Position state (case 2). a Fitting plots for each algorithm at state 1; b fitting plots for each algorithm at state 2

Fig. 9

Comparison of case (2) in Example 2 under impulse noise

Fig. 10

Comparison of case (3) in Example 2 under impulse noise

Fig. 11

compares case (4) in Example 2 under impulse noise

Table 4 MSD at different thresholds \(\iota \)

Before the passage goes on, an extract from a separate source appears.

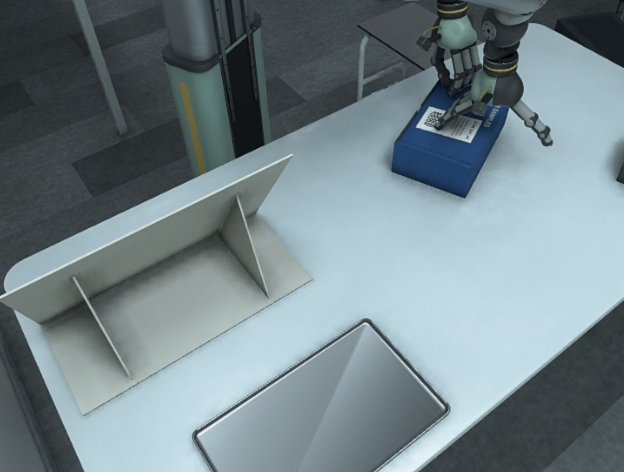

We compare different algorithms for fitting one of the two positional states of the simulation model in Fig. 8a, b. We find that the algorithm proposed in this paper is closer to the real values than KF, MCKF, WSKF and STTKF, and has a better fitting effect. Similarly, Figs. 9, 10, and 11 show the performance of the algorithm in three different impulse noise environments, and the corresponding MSDs are presented in Table 5. We can clearly observe that the proposed algorithm in this paper possesses faster convergence speed and lower MSD compared to other algorithms under the influence of impulse noise, which are 8.7765, 9.1960 and 9.1960, respectively. Therefore, it can be shown that the algorithm in the second example also possesses better stationarity under the influence of impulse noise.

Table 5 MSDs (dB) of Example 1 under impulse noise

6 Conclusion

This paper proposes a Kalman filtering algorithm that fuses the S-function with the maximum correlation entropy under Huber estimated weights, the HSWKF algorithm. The algorithm utilizes the nonlinear properties of the function and the robust estimation of the weights to solve the problem of poor robustness of algorithms such as KF and MCKF in impulse noise environments. By simulation experiments, the stability of the algorithm is verified. The simulation results show that the experimental steady state errors of the four algorithms are consistent with the theoretical values, and the HWSKF proposed in this paper has the best steady state performance, which is better than the KF, MCKF, STTKF and WSKF in the future, the algorithm can be extended to the extended Kalman filtering algorithm and the estimation of the battery’s charge state.